The importance of the new technique is underscored by the vast numbers of proteins with purposes science can’t explain. “In humans, more than 50 percent of the proteins that are present or that we know exist from genome sequencing, we don’t know what they’re doing,” says UVA researcher Igor Shumilin. “They’re there for a reason, they’re important, we produce them and they’re obviously doing something. We just don’t know what. To describe what a cell is doing, how cellular processes work, we have to better identify how each of the components work.”

That understanding is a vital step in devising the medical treatments of tomorrow. “Let’s say your car engine breaks and you need to fix it. To be able to fix it, you should know what things are,” Shumilin says. “Imagine if you don’t know what half of the parts of your car are doing and you’re trying to do something with it. It’s not such a great chance that you will succeed.”

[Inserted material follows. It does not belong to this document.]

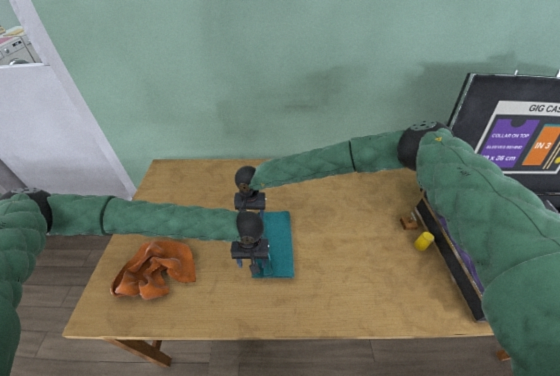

The new technique is particularly useful in identifying the proteins about which the least is known. Unlike the traditional approach to determining function, the new methodology requires no information about the unknown protein. “There are methods that are allow you to connect a protein … to something known, to assume it does something similar,” Shumilin says. “But what we have developed is different. It’s a different, independent approach that does not require any preliminary information. So it’s particularly good with true unknowns.”

The new approach probes a protein’s function by examining how it interacts with cocktails of chemicals carefully chosen to represent the large variety of compounds naturally found in living cells (known as metabolic compounds). Because proteins are selective about which metabolic compounds they do or do not bind, scientists can unlock their function based on this information. The process starts with a surprisingly small library of compounds, only 100 or so; once the initial interactions are observed, scientists then have a clue as to what kinds of metabolic compounds should yield more specific information. So instead of having an impossibly large number of potential metabolic compounds to test – thousands upon thousands – they can begin with only a few dozen.

“It’s an approach from a new direction,” Shumilin says. “Basically we have created a really nice shortcut.”

The new technique is described in a paper published by the journal Structure, and it quickly became one of the site’s most downloaded articles.

The paper was authored by Igor A. Shumilin, Marcin Cymborowski, Olga Chertihin, Kula N. Jha, John C. Herr, Scott A. Lesley, Andrzej Joachimiak and Wladek Minor.